Hasta ahora, no es cierto que el Covid-19 sea discriminatorio en contra de los más pobres. Es una amenaza latente, pero solo ha ocurrido en algunas localidades. De momento, el virus es discriminatorio de otra manera: con los mayores. En Francia, Macron notó este sesgo y anunció un plan para terminar la cuarentena el 11 de mayo, manteniendo el confinamiento para los mayores de 65 años. Naturalmente, todas las academias científicas y sociales se levantaron contra lo que les pareció una grave medida segregacionista. El presidente debió echar pie atrás, no solo con esta idea, sino con toda la gradualidad del desconfinamiento.

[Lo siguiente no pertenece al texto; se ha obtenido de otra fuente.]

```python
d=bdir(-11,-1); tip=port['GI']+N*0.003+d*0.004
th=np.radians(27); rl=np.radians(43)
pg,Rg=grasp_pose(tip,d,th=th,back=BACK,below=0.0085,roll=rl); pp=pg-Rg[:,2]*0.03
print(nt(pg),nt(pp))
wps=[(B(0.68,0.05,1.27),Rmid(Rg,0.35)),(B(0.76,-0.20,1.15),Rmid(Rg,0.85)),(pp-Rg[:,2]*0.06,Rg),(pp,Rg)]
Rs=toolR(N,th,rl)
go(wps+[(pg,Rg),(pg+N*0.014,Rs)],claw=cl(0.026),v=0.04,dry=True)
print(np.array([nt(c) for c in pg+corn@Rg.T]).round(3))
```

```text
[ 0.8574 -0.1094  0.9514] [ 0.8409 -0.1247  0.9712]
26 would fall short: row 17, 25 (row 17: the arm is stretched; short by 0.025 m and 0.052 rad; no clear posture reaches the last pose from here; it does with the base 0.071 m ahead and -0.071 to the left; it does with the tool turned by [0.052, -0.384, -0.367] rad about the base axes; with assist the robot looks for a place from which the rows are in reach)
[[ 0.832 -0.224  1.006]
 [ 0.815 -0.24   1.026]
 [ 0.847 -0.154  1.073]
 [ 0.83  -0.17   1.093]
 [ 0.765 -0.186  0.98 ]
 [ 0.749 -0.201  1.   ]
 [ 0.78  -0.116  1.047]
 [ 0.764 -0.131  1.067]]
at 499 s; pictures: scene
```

En Estados Unidos, un 65% opina que las medidas de restricción deben levantarse solo a partir de fines de junio y más allá. Pero al menos en tres estados hay protestas públicas contra el encierro, igual que en París y Lyon. Singapur y Japón levantaron las cuarentenas durante abril, y ambos sufrieron macizos rebrotes, igual que la ciudad de Harbin, en el noreste de China.

El “consenso experto” se ha mantenido consistentemente en favor del confinamiento. Pero este “consenso” es otra fantasía, teniendo en cuenta la diversidad de criterios para medir y sacar conclusiones. Un profesor de Stanford estudió el caso del pueblo de Vò, en el norte de Italia, donde la tasa de mortalidad, calculada por algunos expertos sobre casos confirmados, era de un altísimo 8%; otros expertos midieron la prevalencia de contagios y concluyeron que la misma tasa descendía a 0,06%. Una diferencia de más de 130 veces.

Dos evidencias emergen de esta cascada de contradicciones: las sociedades no resistirán el confinamiento por mucho tiempo más (¿uno, dos meses?), y las mismas sociedades desean que el desconfinamiento sea progresivo, cuidadoso y prudente, algo que, por lo general, no les piden a las políticas públicas. Los gobiernos están obligados a tomar decisiones sin que les gusten a todos, pero la crispación nerviosa aconseja evitar la farsa y la controversia abusiva.

Es una verdadera prueba de fuego para los dirigentes políticos. Quizás por eso el sociólogo Alain Touraine se quejaba esta semana de que “lo más impresionante es que hacía mucho tiempo que no sentíamos tal vacío de imaginación responsable”. El concepto es delicado y sugerente: “Imaginación responsable”. ¿Por dónde andará?